Ça commence bien. Enfin pour le lecteur, son plaisir. Jugez plutôt. Première phrase coup de poing : « J’écris parce que je vais crever. » Les écrivains américains savent faire, pas les français, ou très rarement, trop de graisse dès le début. Ça me rappelle, du reste,  un autre roman, avec un début aussi violent, celui du regretté Fritz Zorn, Mars. Un seul livre, et puis emporté par le cancer à trente deux ans. Peut-être y a-t-il songé en écrivant son incipit, le cultivé Nicolas Rey.

Ne rien laisser en héritage

Dans Dos au mur, il avoue tout, le plagiat d’une nouvelle en 2016, les mensonges réitérés depuis l’enfance, les triches au bac et au permis de conduire, les faiblesses, les petites et grandes trahisons, le manque d’argent, les remords, etc. Il se met à nu, il est à vif. Il nous trouble, nous touche. On a envie de le prendre dans les bras, de lui dire que tout ça, ce n’est pas grave, que ça passera. Même le pancréas peut finir par oublier la drogue, l’alcool, la mauvaise bouffe. On a envie de boire un Perrier tranche avec lui, au « Cépage », un bistrot sympa de la rue Caulaincourt, où j’ai lu Dos au mur, face à face que je ne suis pas prêt d’oublier. Dehors, il faisait froid, et la neige tenait au sol.

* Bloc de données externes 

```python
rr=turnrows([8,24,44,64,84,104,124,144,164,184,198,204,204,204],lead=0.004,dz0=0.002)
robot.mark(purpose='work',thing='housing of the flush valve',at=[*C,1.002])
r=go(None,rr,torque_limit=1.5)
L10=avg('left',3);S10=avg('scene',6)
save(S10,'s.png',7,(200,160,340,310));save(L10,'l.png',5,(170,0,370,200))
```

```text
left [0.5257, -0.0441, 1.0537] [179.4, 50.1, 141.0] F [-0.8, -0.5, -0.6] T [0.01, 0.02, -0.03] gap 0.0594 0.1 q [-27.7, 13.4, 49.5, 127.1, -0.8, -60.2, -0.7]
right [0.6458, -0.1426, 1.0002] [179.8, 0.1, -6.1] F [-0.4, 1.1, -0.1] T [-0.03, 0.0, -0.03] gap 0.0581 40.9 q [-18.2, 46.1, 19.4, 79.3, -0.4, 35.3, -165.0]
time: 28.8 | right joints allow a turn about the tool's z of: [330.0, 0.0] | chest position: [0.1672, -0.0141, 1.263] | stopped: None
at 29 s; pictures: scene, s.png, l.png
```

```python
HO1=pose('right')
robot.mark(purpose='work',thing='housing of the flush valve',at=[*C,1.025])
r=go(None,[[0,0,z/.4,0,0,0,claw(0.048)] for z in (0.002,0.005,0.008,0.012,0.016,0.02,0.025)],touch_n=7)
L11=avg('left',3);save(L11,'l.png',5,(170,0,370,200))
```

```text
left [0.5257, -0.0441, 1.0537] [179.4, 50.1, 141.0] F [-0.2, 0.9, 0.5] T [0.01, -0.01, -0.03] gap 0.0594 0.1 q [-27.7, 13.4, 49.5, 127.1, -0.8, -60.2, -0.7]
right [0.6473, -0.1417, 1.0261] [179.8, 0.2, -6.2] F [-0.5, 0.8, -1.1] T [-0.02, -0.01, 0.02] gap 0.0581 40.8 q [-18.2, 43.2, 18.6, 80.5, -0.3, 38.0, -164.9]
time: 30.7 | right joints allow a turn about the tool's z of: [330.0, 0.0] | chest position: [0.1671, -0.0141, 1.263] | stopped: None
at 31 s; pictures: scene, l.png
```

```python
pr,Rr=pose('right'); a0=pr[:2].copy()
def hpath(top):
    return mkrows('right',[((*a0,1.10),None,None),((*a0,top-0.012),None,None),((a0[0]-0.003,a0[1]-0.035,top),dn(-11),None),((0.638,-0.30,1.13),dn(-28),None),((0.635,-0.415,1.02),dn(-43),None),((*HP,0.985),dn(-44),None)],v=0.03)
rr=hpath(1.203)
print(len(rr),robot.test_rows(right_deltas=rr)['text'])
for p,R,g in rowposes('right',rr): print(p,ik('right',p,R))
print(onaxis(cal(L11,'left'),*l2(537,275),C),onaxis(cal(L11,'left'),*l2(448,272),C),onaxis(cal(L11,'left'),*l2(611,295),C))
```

Donc Rey passe aux aveux. Avec lui, pas besoin de garde à vue. Rey, il est depuis toujours dans l’autodestruction. Trop beau à vingt ans, trop de talent, embarrassé par la notoriété immédiate. Il dit, dans son roman qui se lit d’une traite, sachez-le, qu’il aime Sagan. Normal, c’est son fils spirituel. Elle aussi, elle a flingué son corps. Bonjour tristesse. Dès le début, sa musique s’est imposée, celle de Brahms. Lucide, elle a compris que la mort était un scandale, qu’on ne pouvait pas y échapper, que la vie était une farce, qu’il fallait conduire vite, fumer jour et nuit, boire sans soif, prendre de la coke pour accélérer la phrase molle et surtout claquer tout son fric avant même de l’avoir encaissé. Ne rien laisser en héritage. Que les livres, et encore. Un héritage, ça fout toujours la merde.

Ce roman sur le mensonge est plein de vérité

Rey aurait dû mourir à 27 ans. Il aurait fait la fête avec Jim Morrison et Amy Winehouse. Et en France, petit pays devenu paralytique, il serait considéré comme un écrivain culte. On le citerait chaque semaine, des jeunes filles se rouleraient sur sa tombe, bref, il serait intouchable. Il est en survie. Il écrit de mieux en mieux. C’est léger et profond à la fois. Il n’ennuie pas une seconde. Des passages, avides de sentiments, sont inoubliables. Le chapitre 101 est à chialer, vraiment. Extrait : « Jusqu’à l’aube, nous nous sommes murmuré des mots fous, embrassés jusqu’à plus soif tout en étant enlacés comme des possédés. Nous n’avons pas fait l’amour. Nous avons fait mieux. Nous avons commencé à faire l’amour. » C’est la première rencontre avec Joséphine, l’amour de sa vie. C’est la plus belle page du roman. Parce qu’elle est pleine de vérité. Ce roman sur le mensonge est plein de vérité. C’est pour ça qu’il est terriblement émouvant. Le mensonge, lui, assèche.

Nicolas Rey est désormais un corps en souffrance. Le jeune homme vert s’est épaissi, ses mains tremblent, sa diction est lente. Mais le corps de l’écrivain, c’est sa came. On n’écrit pas sans lui. Regardez, pour ne citer qu’eux, Céline, Hemingway, Capote. Ce dernier a détesté son corps gras. Il n’a plus rien écrit. Hemingway l’a aimé jusqu’au moment où il ne lui a plus permis de se tenir droit devant une femme. Alors, il s’est fait sauté la cervelle d’un coup de fusil. Céline a été au bout de sa douleur généralisée, de sa nuit d’épouvante, car il était médecin, et il avait, dans son chef-d’œuvre, posé le bon diagnostic. Rey va devoir composer avec ce corps affaibli. Mais c’est sa force, justement, ce corps ruiné. Ça se voit dans son regard qui est resté celui d’un enfant.

Nicolas Rey, Dos au mur, Au diable vauvert, 2018.